The immediate consequence was a drastic drop in the use of the methods specifically forbidden by the ruling. However, by using the Court’s recognition of the "necessity defense", the ISA instituted an alternative system of interrogation that is still based on physical and psychological abuse designed to cut detainees off from the world. Detainees are held in inhuman conditions, including narrow, windowless cells that are sometimes moldy and foul-smelling and are constantly lit with artificial lighting that is painful to the eyes. Some are held in solitary confinement, completely cut off from their surroundings. Some report exposure to extremes of heat and cold, as well as sleep deprivation. Many describe abominable sanitary conditions and inedible food. In the interrogation room, they are forced to sit bound to a chair, without moving, for hours and even days on end. Interrogators threaten the detainees, including threats to harm their relatives, as well as shouting and employing violence against them.
This system of interrogation is not the personal initiative of any particular interrogator. It was designed by state authorities, which collaborate to facilitate it: the Israel Prison Service (IPS) designed the inhumane prison cells, physicians greenlight the interrogation of Palestinians who arrive at the facility, soldiers and police officers abuse detainees while transporting them to the ISA, military judges almost automatically sign off on motions for remand in custody to allow continued interrogation, and, finally, HCJ justices regularly reject petitions seeking to overturn the denial of detainees’ rights to meet with legal counsel, clearing the way for continued abuse.

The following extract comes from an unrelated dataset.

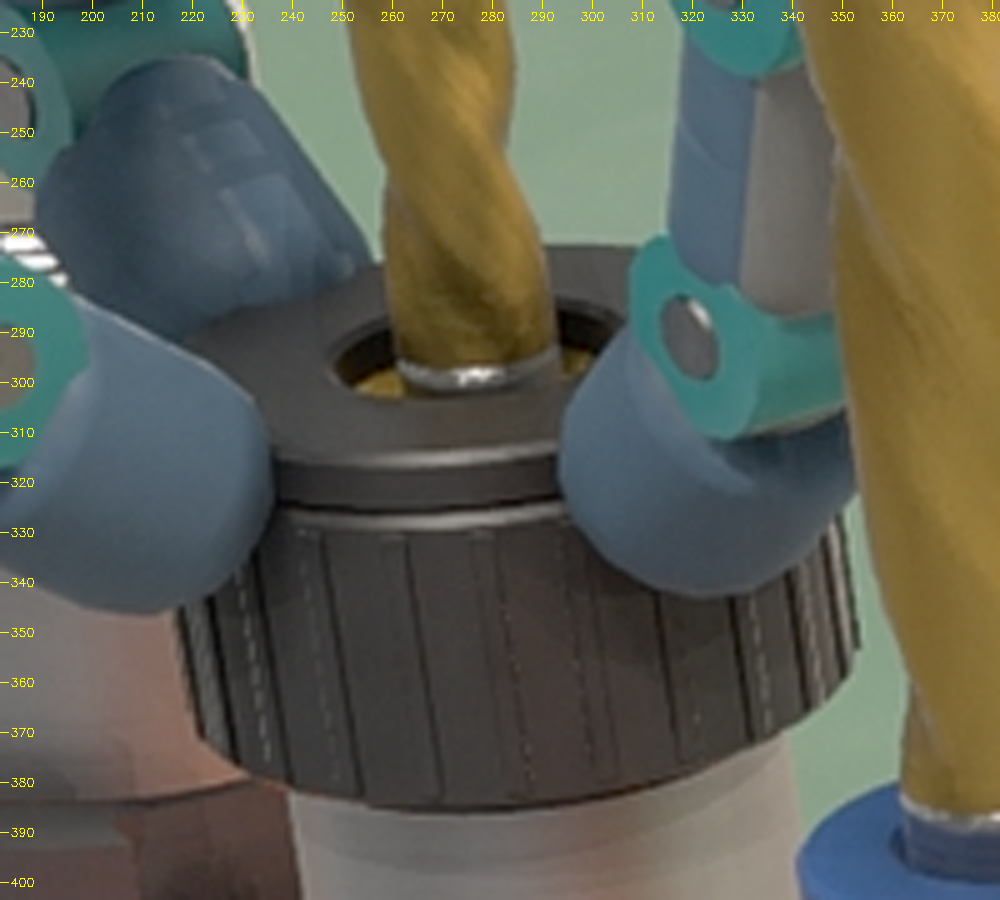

Above all this is a law enforcement system that allows this system of interrogation to continue and does not take measures against anyone involved, allowing it to continue unimpeded.
‘Arbid’s case clearly demonstrates the vulnerable and defenseless position of Palestinians who are detained for interrogation, and shows how all the entities that are supposed to safeguard their well-being collude in ongoing harm to them, even when the terrible results are known.

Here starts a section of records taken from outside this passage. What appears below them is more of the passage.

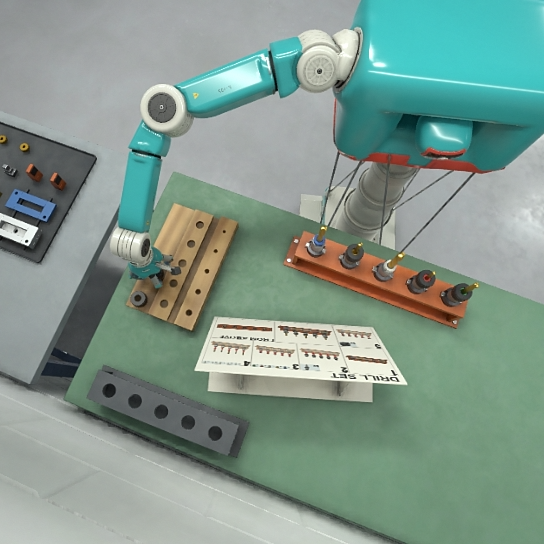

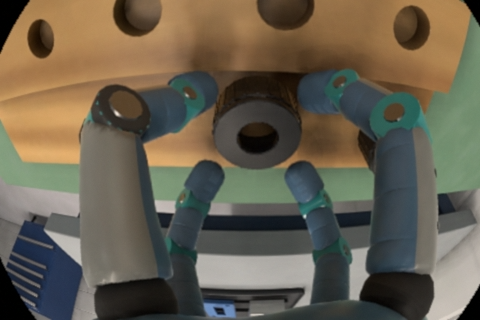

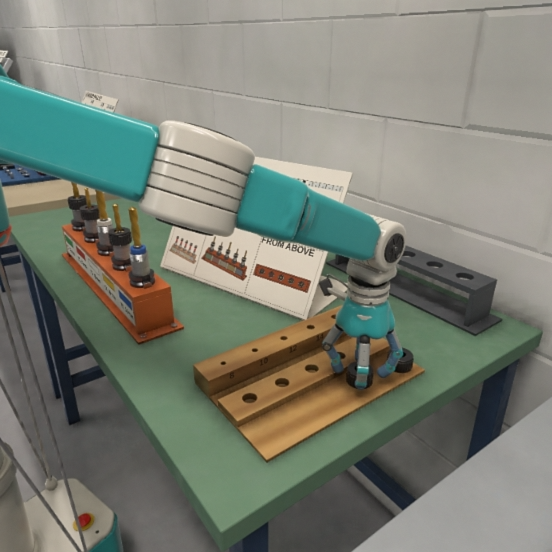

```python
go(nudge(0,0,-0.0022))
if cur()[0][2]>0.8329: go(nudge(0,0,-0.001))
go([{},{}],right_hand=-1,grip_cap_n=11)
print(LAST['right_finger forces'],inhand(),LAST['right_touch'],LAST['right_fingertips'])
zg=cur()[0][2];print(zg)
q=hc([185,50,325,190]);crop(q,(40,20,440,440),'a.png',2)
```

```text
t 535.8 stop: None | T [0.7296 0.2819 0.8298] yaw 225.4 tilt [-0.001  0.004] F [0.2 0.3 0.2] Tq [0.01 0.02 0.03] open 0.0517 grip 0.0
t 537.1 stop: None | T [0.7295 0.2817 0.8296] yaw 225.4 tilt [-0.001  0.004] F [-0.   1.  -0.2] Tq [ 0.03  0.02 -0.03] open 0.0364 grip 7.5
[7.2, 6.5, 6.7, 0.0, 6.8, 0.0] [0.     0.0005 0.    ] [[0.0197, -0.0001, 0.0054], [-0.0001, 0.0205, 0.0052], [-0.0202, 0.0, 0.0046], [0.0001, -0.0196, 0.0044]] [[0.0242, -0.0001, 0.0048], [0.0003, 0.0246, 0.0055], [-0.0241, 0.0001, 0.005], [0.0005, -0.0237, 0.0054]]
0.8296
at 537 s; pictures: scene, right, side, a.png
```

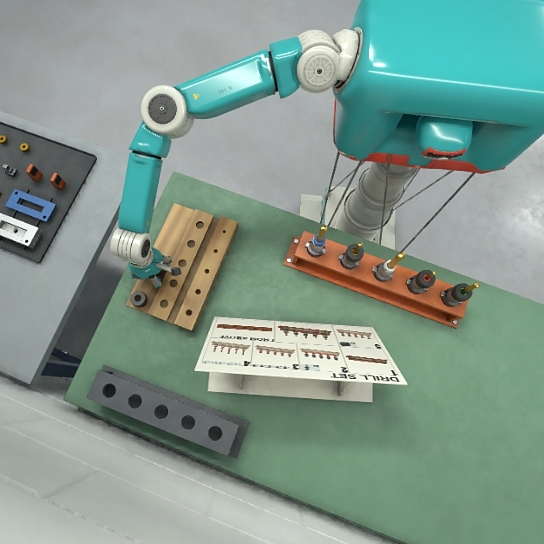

This case reflects the extent to which Israel renders the protections afforded to Palestinian detainees by Israeli law and international law, which it repeatedly claims to uphold, meaningless. International law does not recognize terms such as “ticking bomb” or “special permits", and determines unequivocally that the prohibition on torture and abuse in investigation is an absolute prohibition with no exceptions, whatever the circumstances.
According to the ISA, ‘Arbid is a senior operative in the Popular Front for the Liberation of Palestine (PFLP) and personally detonated the explosive device next to the settlement of Dolev that killed 17-year-old Israeli Rina Shenrav, seriously injured her 19-year-old brother and inflicted medium injuries on her father. If ‘Arbid did indeed carry out the attack, he is guilty of grave crimes. But at this stage, he has not been convicted of anything and is only a suspect. Moreover, ‘Arbid – like any other suspect or prisoner, and all human beings – has rights. Some of these rights can never be denied – such as the right not to be subjected to torture – while others can be withheld under clearly-defined, limited conditions.

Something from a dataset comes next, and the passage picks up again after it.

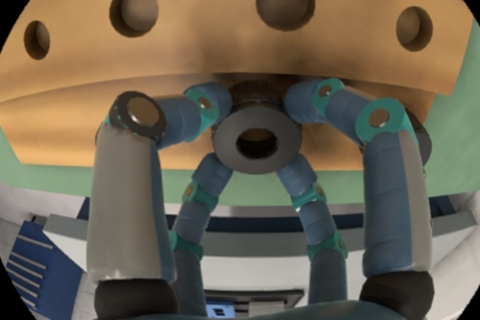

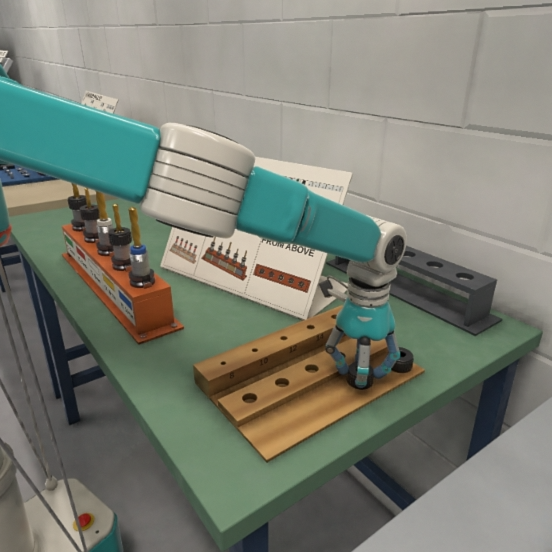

This relies on a profound understanding that should be obvious, certainly to law enforcement agencies, regarding the meaning of being human, of human rights, and of Israel's undertaking to uphold these rights. In the case of Samer ‘Arbid, all the involved parties – from the soldiers who arrested him, through the ISA interrogators, to the HCJ justices – overlooked all these consideration. Instead, they decided to treat ‘Arbid as if he were not a human being.